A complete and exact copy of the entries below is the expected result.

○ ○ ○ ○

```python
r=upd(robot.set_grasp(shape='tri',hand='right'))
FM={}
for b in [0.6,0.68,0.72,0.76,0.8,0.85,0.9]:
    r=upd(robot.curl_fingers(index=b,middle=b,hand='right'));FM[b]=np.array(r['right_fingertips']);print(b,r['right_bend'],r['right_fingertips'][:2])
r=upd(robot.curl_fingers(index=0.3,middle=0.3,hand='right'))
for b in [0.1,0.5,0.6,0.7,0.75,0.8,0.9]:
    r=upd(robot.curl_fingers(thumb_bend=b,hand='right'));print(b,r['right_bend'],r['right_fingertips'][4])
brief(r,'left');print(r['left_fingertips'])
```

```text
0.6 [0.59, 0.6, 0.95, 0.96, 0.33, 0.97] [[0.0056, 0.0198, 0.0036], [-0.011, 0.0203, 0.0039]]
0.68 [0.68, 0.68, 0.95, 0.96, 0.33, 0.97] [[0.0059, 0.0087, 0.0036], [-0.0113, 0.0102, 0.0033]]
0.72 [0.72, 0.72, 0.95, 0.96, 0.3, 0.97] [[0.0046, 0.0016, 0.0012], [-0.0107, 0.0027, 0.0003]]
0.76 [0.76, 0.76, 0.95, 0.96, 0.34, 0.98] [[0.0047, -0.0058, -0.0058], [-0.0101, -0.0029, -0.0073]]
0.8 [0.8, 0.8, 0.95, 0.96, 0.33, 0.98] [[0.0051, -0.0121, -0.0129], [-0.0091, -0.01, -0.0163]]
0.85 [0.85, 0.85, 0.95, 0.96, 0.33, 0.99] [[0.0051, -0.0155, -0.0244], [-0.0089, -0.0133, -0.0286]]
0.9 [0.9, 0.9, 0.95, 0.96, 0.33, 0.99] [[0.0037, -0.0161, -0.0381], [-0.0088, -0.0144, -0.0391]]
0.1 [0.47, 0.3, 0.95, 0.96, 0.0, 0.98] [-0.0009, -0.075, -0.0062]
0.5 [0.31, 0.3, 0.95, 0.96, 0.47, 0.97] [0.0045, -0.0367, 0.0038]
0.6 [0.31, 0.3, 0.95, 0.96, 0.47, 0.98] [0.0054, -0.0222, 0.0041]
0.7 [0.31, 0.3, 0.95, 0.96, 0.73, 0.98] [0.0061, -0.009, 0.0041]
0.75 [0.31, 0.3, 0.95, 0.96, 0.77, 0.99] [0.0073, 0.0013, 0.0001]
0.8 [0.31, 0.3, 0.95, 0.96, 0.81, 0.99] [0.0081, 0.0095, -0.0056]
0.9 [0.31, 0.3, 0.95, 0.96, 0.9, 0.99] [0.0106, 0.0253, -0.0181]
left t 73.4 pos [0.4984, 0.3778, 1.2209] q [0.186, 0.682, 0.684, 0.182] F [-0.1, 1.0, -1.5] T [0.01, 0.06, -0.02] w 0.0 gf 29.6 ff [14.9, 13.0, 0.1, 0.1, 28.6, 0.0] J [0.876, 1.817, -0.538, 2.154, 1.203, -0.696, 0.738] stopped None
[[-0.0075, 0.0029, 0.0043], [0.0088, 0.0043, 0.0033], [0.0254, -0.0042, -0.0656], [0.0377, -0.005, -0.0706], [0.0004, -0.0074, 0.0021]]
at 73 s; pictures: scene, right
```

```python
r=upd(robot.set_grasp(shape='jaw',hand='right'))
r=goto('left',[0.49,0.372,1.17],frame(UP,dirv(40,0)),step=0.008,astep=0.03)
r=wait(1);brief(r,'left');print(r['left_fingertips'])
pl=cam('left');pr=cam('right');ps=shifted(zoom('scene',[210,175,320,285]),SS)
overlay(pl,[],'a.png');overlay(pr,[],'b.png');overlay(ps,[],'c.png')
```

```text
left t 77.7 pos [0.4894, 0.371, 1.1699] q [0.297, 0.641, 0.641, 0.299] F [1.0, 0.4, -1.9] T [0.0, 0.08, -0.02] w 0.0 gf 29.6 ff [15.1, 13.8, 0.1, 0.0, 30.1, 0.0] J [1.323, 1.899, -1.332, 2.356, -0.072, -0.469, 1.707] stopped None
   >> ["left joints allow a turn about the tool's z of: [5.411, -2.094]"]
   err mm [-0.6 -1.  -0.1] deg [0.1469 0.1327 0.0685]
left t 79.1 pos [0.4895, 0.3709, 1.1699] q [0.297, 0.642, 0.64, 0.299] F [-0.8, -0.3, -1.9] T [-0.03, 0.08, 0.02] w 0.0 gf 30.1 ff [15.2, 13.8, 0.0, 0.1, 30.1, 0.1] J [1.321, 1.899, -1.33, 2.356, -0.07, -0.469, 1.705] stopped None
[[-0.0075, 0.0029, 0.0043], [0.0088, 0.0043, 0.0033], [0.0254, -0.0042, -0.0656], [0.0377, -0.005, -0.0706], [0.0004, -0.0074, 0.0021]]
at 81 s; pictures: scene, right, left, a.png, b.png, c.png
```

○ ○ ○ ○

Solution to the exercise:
```python
r=upd(robot.set_grasp(shape='tri',hand='right'))
FM={}
for b in [0.6,0.68,0.72,0.76,0.8,0.85,0.9]:
    r=upd(robot.curl_fingers(index=b,middle=b,hand='right'));FM[b]=np.array(r['right_fingertips']);print(b,r['right_bend'],r['right_fingertips'][:2])
r=upd(robot.curl_fingers(index=0.3,middle=0.3,hand='right'))
for b in [0.1,0.5,0.6,0.7,0.75,0.8,0.9]:
    r=upd(robot.curl_fingers(thumb_bend=b,hand='right'));print(b,r['right_bend'],r['right_fingertips'][4])
brief(r,'left');print(r['left_fingertips'])
```

```text
0.6 [0.59, 0.6, 0.95, 0.96, 0.33, 0.97] [[0.0056, 0.0198, 0.0036], [-0.011, 0.0203, 0.0039]]
0.68 [0.68, 0.68, 0.95, 0.96, 0.33, 0.97] [[0.0059, 0.0087, 0.0036], [-0.0113, 0.0102, 0.0033]]
0.72 [0.72, 0.72, 0.95, 0.96, 0.3, 0.97] [[0.0046, 0.0016, 0.0012], [-0.0107, 0.0027, 0.0003]]
0.76 [0.76, 0.76, 0.95, 0.96, 0.34, 0.98] [[0.0047, -0.0058, -0.0058], [-0.0101, -0.0029, -0.0073]]
0.8 [0.8, 0.8, 0.95, 0.96, 0.33, 0.98] [[0.0051, -0.0121, -0.0129], [-0.0091, -0.01, -0.0163]]
0.85 [0.85, 0.85, 0.95, 0.96, 0.33, 0.99] [[0.0051, -0.0155, -0.0244], [-0.0089, -0.0133, -0.0286]]
0.9 [0.9, 0.9, 0.95, 0.96, 0.33, 0.99] [[0.0037, -0.0161, -0.0381], [-0.0088, -0.0144, -0.0391]]
0.1 [0.47, 0.3, 0.95, 0.96, 0.0, 0.98] [-0.0009, -0.075, -0.0062]
0.5 [0.31, 0.3, 0.95, 0.96, 0.47, 0.97] [0.0045, -0.0367, 0.0038]
0.6 [0.31, 0.3, 0.95, 0.96, 0.47, 0.98] [0.0054, -0.0222, 0.0041]
0.7 [0.31, 0.3, 0.95, 0.96, 0.73, 0.98] [0.0061, -0.009, 0.0041]
0.75 [0.31, 0.3, 0.95, 0.96, 0.77, 0.99] [0.0073, 0.0013, 0.0001]
0.8 [0.31, 0.3, 0.95, 0.96, 0.81, 0.99] [0.0081, 0.0095, -0.0056]
0.9 [0.31, 0.3, 0.95, 0.96, 0.9, 0.99] [0.0106, 0.0253, -0.0181]
left t 73.4 pos [0.4984, 0.3778, 1.2209] q [0.186, 0.682, 0.684, 0.182] F [-0.1, 1.0, -1.5] T [0.01, 0.06, -0.02] w 0.0 gf 29.6 ff [14.9, 13.0, 0.1, 0.1, 28.6, 0.0] J [0.876, 1.817, -0.538, 2.154, 1.203, -0.696, 0.738] stopped None
[[-0.0075, 0.0029, 0.0043], [0.0088, 0.0043, 0.0033], [0.0254, -0.0042, -0.0656], [0.0377, -0.005, -0.0706], [0.0004, -0.0074, 0.0021]]
at 73 s; pictures: scene, right
```

```python
r=upd(robot.set_grasp(shape='jaw',hand='right'))
r=goto('left',[0.49,0.372,1.17],frame(UP,dirv(40,0)),step=0.008,astep=0.03)
r=wait(1);brief(r,'left');print(r['left_fingertips'])
pl=cam('left');pr=cam('right');ps=shifted(zoom('scene',[210,175,320,285]),SS)
overlay(pl,[],'a.png');overlay(pr,[],'b.png');overlay(ps,[],'c.png')
```

```text
left t 77.7 pos [0.4894, 0.371, 1.1699] q [0.297, 0.641, 0.641, 0.299] F [1.0, 0.4, -1.9] T [0.0, 0.08, -0.02] w 0.0 gf 29.6 ff [15.1, 13.8, 0.1, 0.0, 30.1, 0.0] J [1.323, 1.899, -1.332, 2.356, -0.072, -0.469, 1.707] stopped None
   >> ["left joints allow a turn about the tool's z of: [5.411, -2.094]"]
   err mm [-0.6 -1.  -0.1] deg [0.1469 0.1327 0.0685]
left t 79.1 pos [0.4895, 0.3709, 1.1699] q [0.297, 0.642, 0.64, 0.299] F [-0.8, -0.3, -1.9] T [-0.03, 0.08, 0.02] w 0.0 gf 30.1 ff [15.2, 13.8, 0.0, 0.1, 30.1, 0.1] J [1.321, 1.899, -1.33, 2.356, -0.07, -0.469, 1.705] stopped None
[[-0.0075, 0.0029, 0.0043], [0.0088, 0.0043, 0.0033], [0.0254, -0.0042, -0.0656], [0.0377, -0.005, -0.0706], [0.0004, -0.0074, 0.0021]]
at 81 s; pictures: scene, right, left, a.png, b.png, c.png
```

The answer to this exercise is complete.